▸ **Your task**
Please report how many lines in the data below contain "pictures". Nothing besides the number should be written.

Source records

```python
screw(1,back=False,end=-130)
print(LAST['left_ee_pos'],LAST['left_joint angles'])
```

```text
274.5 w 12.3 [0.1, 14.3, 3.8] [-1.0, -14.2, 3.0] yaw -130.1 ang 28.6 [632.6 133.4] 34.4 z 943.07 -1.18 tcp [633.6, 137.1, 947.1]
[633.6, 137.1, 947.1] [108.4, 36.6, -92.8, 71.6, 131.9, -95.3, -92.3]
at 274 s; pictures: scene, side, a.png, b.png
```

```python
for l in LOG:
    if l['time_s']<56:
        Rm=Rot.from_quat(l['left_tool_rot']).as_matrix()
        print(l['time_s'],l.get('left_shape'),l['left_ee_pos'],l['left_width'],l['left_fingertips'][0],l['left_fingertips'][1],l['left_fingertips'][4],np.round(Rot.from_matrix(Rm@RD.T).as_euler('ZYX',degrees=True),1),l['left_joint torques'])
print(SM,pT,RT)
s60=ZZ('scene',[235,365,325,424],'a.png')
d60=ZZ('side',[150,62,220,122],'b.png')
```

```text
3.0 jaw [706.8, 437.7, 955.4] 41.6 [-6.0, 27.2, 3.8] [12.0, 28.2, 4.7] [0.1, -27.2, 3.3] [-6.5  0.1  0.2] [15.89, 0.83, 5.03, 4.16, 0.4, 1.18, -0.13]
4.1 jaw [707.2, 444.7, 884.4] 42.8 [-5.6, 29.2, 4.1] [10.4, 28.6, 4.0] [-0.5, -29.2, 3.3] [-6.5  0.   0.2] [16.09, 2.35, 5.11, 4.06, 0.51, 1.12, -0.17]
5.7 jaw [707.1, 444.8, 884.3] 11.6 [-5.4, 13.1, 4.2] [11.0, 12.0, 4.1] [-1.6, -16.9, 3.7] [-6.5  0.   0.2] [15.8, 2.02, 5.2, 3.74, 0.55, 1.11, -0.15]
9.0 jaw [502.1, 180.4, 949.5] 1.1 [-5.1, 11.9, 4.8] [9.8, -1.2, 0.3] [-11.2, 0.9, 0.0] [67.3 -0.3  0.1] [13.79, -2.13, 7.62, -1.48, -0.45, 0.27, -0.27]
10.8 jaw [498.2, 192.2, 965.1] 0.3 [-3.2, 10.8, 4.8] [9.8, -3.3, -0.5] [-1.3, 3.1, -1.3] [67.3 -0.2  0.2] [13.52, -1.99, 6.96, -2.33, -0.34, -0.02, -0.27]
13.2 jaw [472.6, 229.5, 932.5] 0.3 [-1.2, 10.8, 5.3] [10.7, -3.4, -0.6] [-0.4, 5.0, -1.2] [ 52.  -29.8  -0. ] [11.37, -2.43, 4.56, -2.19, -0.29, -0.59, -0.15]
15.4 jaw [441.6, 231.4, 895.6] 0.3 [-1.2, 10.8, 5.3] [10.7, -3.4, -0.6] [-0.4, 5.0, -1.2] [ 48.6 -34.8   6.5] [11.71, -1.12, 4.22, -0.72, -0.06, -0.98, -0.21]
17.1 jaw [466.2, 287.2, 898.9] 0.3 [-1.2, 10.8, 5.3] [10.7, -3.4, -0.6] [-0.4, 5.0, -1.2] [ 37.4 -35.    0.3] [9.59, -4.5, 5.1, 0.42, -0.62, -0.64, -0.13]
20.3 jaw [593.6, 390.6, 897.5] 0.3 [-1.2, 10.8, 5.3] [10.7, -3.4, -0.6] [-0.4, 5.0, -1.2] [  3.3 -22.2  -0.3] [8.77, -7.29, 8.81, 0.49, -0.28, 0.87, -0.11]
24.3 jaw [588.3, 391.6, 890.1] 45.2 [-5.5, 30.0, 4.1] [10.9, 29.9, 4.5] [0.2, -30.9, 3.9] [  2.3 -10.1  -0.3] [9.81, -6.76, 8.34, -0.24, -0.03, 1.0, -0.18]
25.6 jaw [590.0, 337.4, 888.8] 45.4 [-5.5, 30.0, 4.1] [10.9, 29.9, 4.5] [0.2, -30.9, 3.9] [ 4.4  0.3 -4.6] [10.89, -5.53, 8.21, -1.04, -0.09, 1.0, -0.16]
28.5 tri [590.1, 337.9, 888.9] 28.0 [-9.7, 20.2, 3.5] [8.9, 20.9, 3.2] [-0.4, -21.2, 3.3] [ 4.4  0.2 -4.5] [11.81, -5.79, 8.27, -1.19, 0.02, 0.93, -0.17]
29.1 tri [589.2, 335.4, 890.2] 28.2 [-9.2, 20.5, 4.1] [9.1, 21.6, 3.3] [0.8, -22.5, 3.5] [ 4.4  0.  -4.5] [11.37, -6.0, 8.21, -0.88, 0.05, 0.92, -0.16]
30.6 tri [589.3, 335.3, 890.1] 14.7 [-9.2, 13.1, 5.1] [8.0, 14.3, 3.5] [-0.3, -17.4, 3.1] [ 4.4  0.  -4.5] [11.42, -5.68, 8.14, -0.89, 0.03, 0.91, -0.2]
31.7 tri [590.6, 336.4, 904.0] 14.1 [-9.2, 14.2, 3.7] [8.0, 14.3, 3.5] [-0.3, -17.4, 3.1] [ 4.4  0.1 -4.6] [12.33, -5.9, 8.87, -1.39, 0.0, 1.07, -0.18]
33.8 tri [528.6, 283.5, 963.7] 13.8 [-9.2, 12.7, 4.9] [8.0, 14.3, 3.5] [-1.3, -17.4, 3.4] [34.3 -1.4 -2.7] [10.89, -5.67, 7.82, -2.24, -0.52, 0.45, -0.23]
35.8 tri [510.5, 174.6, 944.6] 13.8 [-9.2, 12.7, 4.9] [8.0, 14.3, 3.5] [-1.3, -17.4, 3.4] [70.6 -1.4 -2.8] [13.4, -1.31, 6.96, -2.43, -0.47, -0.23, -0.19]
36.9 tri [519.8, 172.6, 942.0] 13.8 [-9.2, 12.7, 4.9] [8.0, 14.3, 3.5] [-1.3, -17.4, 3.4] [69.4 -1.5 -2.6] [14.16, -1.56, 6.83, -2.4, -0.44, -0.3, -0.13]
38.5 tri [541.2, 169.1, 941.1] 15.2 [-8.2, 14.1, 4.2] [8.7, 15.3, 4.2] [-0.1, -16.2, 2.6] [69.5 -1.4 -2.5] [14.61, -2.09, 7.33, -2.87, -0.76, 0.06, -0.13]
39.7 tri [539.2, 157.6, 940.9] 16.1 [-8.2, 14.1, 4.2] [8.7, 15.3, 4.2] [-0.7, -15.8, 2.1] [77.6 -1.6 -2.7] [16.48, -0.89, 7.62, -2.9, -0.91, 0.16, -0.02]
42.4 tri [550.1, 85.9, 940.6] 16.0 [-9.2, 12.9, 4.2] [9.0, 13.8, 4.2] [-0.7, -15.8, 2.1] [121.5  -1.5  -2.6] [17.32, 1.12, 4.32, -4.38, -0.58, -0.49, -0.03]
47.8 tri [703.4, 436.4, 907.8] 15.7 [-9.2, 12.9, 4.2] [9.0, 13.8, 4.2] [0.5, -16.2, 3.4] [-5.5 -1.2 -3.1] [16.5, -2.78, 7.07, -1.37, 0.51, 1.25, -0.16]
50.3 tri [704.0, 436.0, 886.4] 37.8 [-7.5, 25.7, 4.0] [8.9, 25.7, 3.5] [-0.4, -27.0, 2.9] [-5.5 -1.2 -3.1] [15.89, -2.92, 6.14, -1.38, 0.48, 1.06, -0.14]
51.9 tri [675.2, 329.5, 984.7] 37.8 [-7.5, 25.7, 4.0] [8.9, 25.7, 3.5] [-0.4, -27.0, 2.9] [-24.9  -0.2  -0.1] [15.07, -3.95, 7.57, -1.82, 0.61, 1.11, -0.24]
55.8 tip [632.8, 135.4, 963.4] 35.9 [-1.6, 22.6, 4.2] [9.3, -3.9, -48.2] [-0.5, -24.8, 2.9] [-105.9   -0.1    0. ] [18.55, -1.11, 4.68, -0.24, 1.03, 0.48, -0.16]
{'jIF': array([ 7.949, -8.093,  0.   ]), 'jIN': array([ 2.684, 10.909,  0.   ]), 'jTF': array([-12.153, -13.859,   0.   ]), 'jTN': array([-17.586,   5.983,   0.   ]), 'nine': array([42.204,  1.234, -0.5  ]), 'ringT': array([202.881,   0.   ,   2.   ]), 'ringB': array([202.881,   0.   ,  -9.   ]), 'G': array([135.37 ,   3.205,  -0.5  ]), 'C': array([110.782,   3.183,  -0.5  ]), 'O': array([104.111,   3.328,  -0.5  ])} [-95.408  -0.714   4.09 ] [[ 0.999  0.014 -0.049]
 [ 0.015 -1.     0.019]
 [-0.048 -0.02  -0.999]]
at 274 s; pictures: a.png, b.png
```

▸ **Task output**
2